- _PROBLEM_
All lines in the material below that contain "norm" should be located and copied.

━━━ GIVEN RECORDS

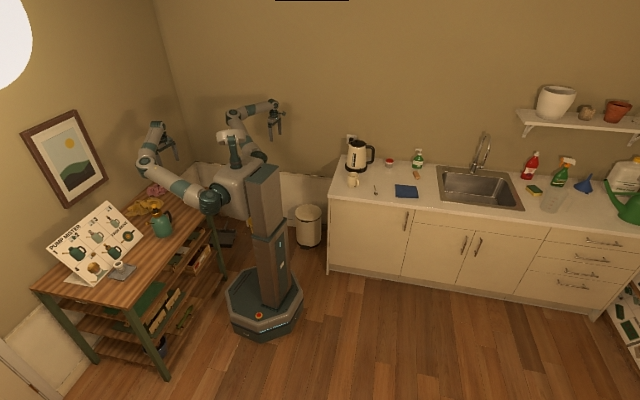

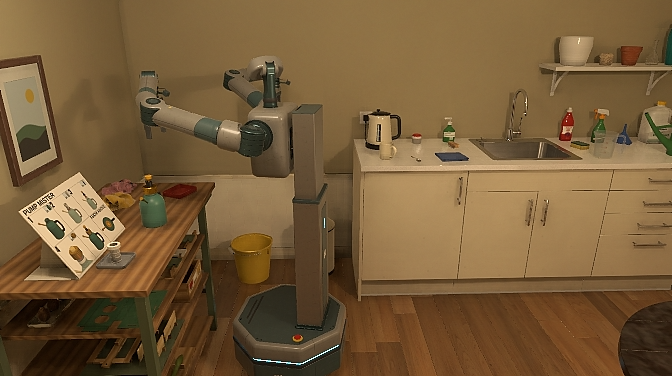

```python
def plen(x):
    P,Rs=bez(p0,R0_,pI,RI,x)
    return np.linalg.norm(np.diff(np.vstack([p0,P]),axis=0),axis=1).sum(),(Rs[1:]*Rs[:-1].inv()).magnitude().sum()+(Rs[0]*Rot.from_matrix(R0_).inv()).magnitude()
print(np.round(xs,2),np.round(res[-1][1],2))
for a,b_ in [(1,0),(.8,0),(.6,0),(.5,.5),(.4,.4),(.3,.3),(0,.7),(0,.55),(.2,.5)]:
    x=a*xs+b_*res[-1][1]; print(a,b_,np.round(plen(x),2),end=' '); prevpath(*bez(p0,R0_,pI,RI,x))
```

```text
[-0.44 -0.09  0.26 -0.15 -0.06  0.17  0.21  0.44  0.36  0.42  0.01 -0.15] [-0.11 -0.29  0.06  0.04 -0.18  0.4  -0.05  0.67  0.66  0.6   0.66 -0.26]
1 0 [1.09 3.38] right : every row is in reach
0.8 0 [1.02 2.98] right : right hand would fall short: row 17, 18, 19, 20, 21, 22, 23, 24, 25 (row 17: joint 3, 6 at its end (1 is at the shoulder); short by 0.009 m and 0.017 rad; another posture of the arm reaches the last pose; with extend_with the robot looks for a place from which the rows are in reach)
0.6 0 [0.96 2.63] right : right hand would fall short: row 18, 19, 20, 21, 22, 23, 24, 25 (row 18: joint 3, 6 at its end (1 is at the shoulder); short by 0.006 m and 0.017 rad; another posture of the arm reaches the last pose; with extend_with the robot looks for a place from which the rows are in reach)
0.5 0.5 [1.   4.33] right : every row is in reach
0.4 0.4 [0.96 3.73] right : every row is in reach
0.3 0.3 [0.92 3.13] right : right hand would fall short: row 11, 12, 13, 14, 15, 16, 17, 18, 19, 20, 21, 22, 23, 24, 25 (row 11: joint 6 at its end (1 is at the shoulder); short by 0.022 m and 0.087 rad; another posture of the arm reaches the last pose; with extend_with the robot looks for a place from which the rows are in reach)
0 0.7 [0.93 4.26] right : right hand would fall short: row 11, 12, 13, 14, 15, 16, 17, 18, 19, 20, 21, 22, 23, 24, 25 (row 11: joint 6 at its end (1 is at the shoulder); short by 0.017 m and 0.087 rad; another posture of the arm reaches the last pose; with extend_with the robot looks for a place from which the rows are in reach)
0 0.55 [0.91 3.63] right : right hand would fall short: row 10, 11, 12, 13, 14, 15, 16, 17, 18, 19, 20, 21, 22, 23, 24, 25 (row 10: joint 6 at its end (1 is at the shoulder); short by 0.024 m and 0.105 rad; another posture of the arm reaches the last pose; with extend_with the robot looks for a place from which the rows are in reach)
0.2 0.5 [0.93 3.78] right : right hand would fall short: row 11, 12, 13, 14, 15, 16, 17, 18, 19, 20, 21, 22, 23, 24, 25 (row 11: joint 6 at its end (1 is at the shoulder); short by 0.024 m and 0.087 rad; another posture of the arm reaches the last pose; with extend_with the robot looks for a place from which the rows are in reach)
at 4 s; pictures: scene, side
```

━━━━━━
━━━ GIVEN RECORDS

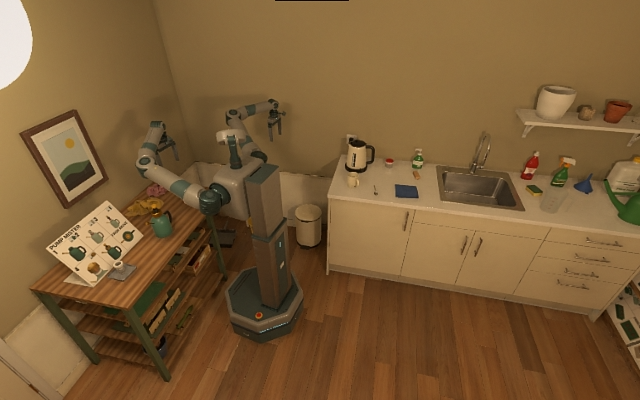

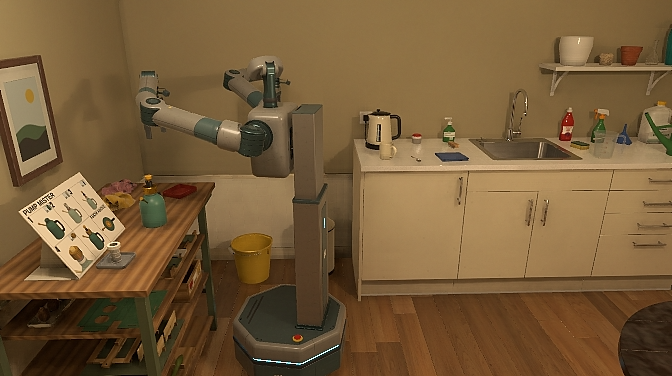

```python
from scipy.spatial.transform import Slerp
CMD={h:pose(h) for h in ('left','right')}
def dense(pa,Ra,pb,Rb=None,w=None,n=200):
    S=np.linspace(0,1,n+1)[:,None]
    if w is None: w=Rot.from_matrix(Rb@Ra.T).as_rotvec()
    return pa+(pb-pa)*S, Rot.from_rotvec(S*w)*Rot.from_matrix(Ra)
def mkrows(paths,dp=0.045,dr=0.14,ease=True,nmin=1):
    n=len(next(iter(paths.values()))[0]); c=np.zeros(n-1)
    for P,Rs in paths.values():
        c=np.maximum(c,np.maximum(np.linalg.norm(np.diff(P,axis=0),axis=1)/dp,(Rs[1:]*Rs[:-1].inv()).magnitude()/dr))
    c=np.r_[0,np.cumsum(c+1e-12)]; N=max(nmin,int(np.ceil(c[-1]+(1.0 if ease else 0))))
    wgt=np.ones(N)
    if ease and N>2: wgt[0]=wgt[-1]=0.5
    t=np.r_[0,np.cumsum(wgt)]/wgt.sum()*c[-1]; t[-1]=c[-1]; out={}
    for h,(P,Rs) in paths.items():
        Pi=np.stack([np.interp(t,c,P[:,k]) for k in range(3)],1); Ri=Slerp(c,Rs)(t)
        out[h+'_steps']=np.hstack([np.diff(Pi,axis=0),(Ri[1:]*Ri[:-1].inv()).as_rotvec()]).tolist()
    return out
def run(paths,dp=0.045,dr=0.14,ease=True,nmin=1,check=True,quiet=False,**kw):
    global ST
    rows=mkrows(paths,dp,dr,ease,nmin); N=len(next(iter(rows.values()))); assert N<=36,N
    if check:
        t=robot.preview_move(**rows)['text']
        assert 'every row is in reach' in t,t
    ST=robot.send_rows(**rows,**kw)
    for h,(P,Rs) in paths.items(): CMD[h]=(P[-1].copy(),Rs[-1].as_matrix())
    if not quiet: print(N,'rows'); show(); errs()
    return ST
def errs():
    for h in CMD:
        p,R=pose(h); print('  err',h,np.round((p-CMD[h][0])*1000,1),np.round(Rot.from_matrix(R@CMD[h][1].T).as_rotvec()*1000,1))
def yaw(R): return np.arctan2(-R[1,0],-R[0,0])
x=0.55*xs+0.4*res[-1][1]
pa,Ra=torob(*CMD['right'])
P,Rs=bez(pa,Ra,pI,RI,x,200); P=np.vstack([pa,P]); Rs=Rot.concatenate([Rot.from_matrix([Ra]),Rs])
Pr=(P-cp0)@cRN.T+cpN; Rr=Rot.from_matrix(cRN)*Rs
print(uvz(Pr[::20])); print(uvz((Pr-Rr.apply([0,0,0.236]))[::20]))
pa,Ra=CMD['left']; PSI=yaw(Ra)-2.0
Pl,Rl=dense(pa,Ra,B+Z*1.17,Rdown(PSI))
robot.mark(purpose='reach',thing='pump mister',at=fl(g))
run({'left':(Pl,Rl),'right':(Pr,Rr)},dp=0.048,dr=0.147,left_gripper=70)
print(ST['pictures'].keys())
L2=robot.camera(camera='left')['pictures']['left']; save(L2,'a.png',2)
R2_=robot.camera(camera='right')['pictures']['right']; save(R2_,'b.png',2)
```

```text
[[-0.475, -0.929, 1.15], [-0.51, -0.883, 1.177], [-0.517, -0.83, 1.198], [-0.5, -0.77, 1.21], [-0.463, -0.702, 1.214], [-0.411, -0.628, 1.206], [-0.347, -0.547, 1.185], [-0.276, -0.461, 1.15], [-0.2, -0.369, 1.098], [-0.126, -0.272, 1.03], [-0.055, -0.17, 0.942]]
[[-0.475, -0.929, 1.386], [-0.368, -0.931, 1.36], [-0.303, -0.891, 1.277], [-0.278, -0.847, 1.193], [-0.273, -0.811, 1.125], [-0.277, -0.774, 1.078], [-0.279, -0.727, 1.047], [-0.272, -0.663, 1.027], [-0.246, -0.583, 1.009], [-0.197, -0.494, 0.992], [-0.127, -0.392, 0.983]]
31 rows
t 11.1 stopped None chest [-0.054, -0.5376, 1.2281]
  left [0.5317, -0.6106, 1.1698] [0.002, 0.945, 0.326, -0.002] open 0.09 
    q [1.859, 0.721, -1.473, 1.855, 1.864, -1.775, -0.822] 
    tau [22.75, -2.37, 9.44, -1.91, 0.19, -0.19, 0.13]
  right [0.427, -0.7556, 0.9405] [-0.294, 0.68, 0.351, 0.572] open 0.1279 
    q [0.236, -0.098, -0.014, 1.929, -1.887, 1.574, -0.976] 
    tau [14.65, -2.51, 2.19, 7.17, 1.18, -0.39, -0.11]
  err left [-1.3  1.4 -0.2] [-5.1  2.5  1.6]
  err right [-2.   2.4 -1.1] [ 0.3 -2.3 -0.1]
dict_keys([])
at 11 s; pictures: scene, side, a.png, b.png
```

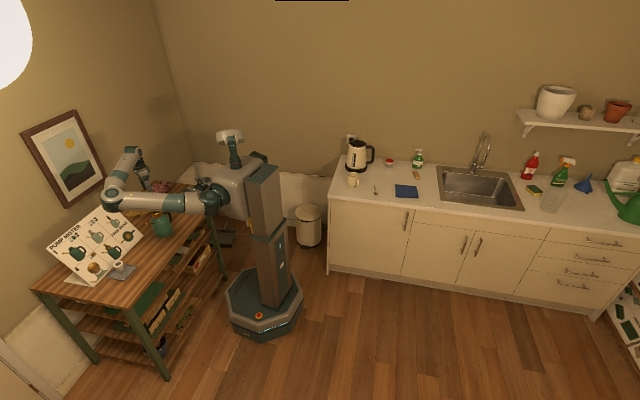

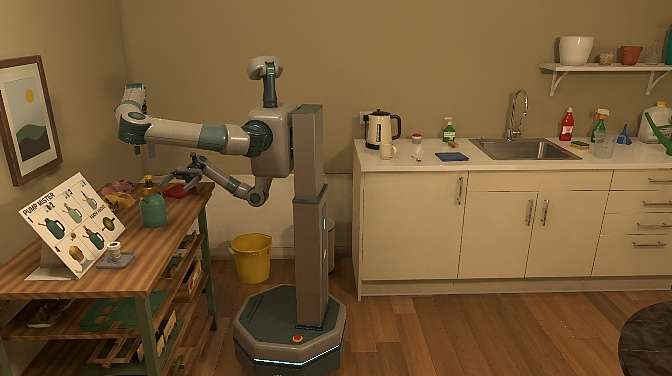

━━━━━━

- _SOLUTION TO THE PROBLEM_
    return np.linalg.norm(np.diff(np.vstack([p0,P]),axis=0),axis=1).sum(),(Rs[1:]*Rs[:-1].inv()).magnitude().sum()+(Rs[0]*Rot.from_matrix(R0_).inv()).magnitude()
        c=np.maximum(c,np.maximum(np.linalg.norm(np.diff(P,axis=0),axis=1)/dp,(Rs[1:]*Rs[:-1].inv()).magnitude()/dr))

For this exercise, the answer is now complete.